También era un buen sitio para poner a prueba las dotes del brazalete, algo que debía comprobar antes de invertir dinero en un nuevo vestuario. Delbridge buscó en su astrosa bolsa de dinero y sacó el brazalete. Se estrujó la mano cuanto le fue posible y al cabo logró ponerse el estrecho brazalete de cobre en la carnosa muñeca.
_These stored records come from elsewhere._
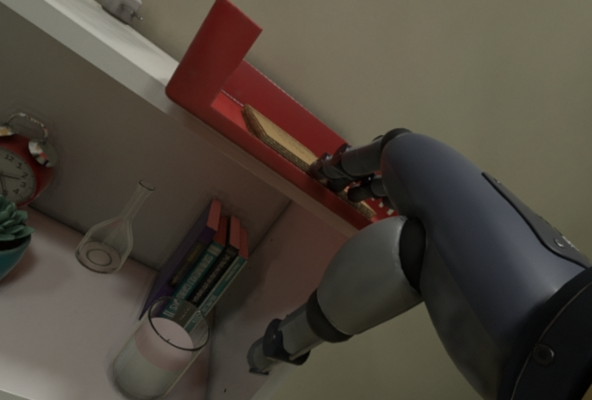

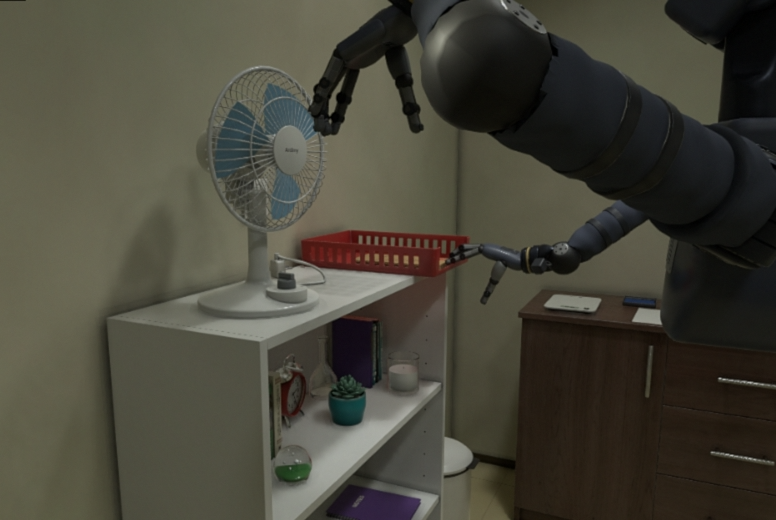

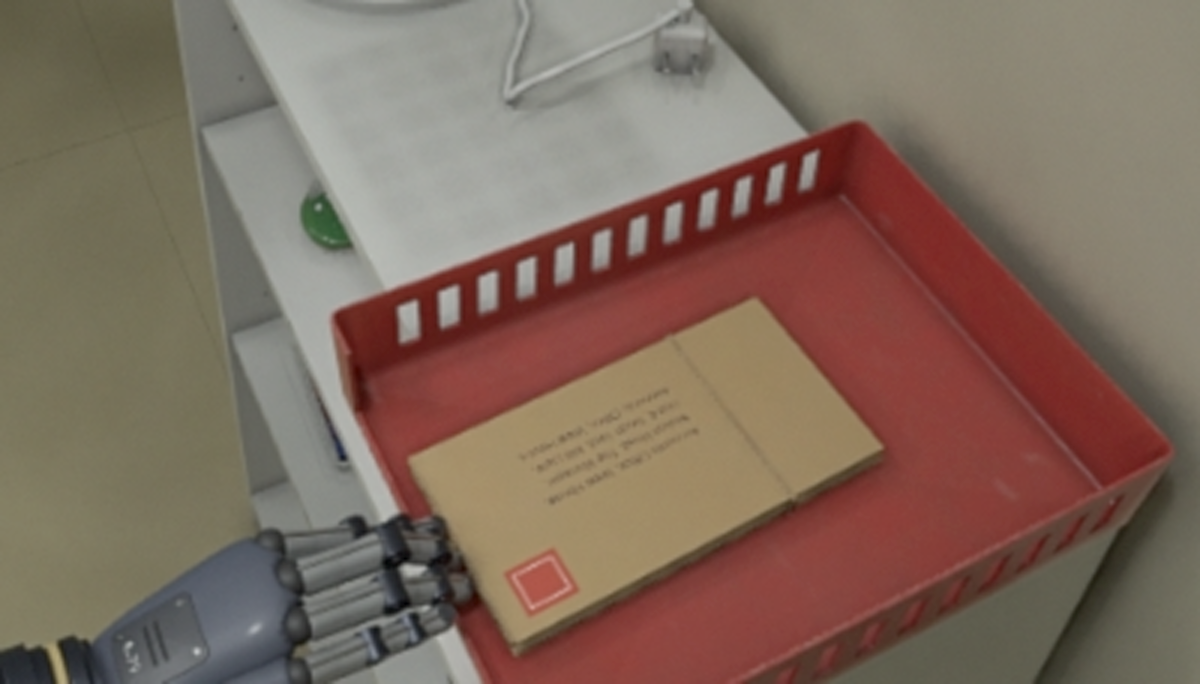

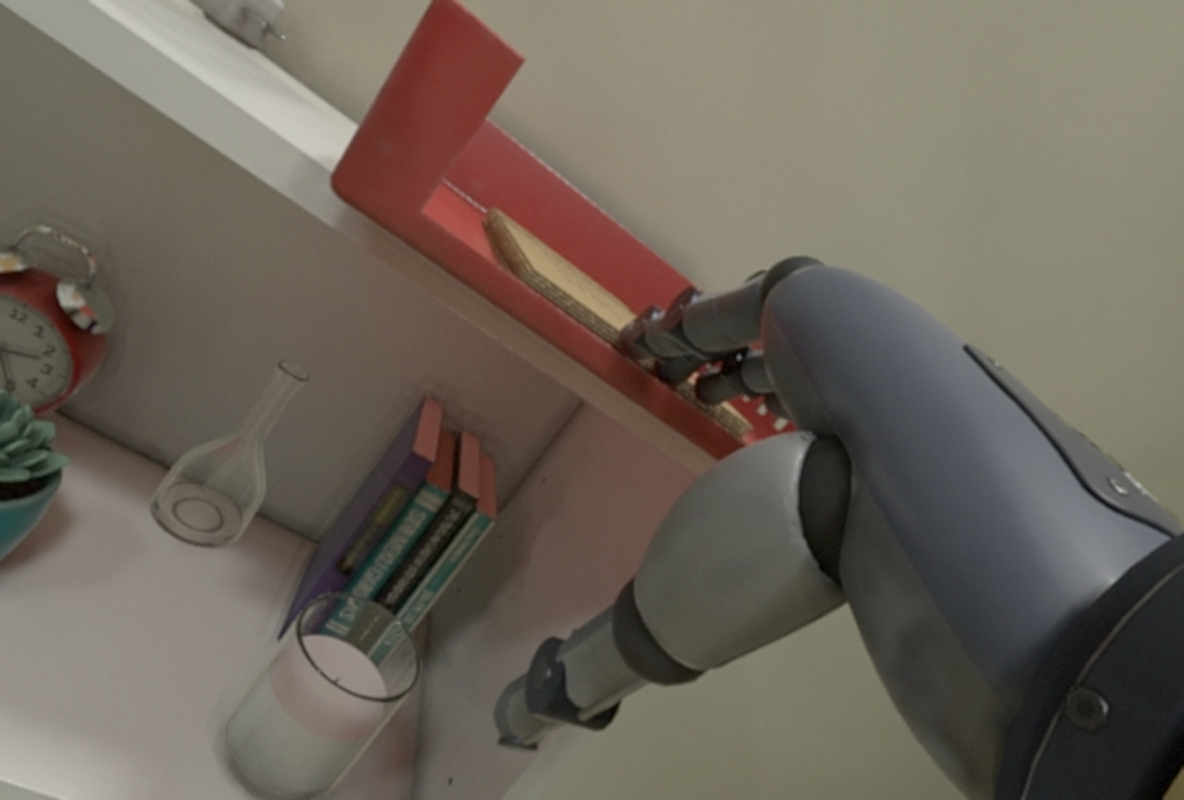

—¿Para quién lo hicieron? ¿Para un duendecillo? —protestó al hincársele en la carne. Desde luego, no tendría que preocuparse por perderlo de manera accidental, ya que incluso dudaba que pudiera volver a sacárselo.
Mientras empujaba la puerta de la posada, hizo una pausa al llamarle la atención un pergamino, evidentemente nuevo, que estaba clavado en la madera. Era alguna clase de anuncio oficial. Apenas había luz y Delbridge tuvo que acercarse para leerlo.
AUDIENCIA REAL
El día tercero de Yurthgreen, 344, Su Señoría, el caballero Curston, oirá y juzgará agravios, súplicas y solicitudes de favores de sus leales súbditos. Todos aquellos que deseen una audiencia con Su Señoría deberán presentarse en las horas comprendidas entre el amanecer y el inicio de la ronda vespertina.
—Deja de obstruir el paso en la puerta, grandísimo zopenco. Entra o sal, decídete.
Delbridge parpadeó desconcertado y se apartó a un lado. Sus ojos se posaron en un tipo colérico, de nariz aguileña, que lucía un delantal blanquísimo; al parecer, era el tabernero.
—¿Eh? Quiero decir… Lo siento, estaba leyendo el anuncio que hay en la puerta —tartamudeó Delbridge.
El posadero frunció el entrecejo.
—Bueno, pues ciérrala. No estoy dispuesto a caldear la calle.
Delbridge recobró su compostura habitual.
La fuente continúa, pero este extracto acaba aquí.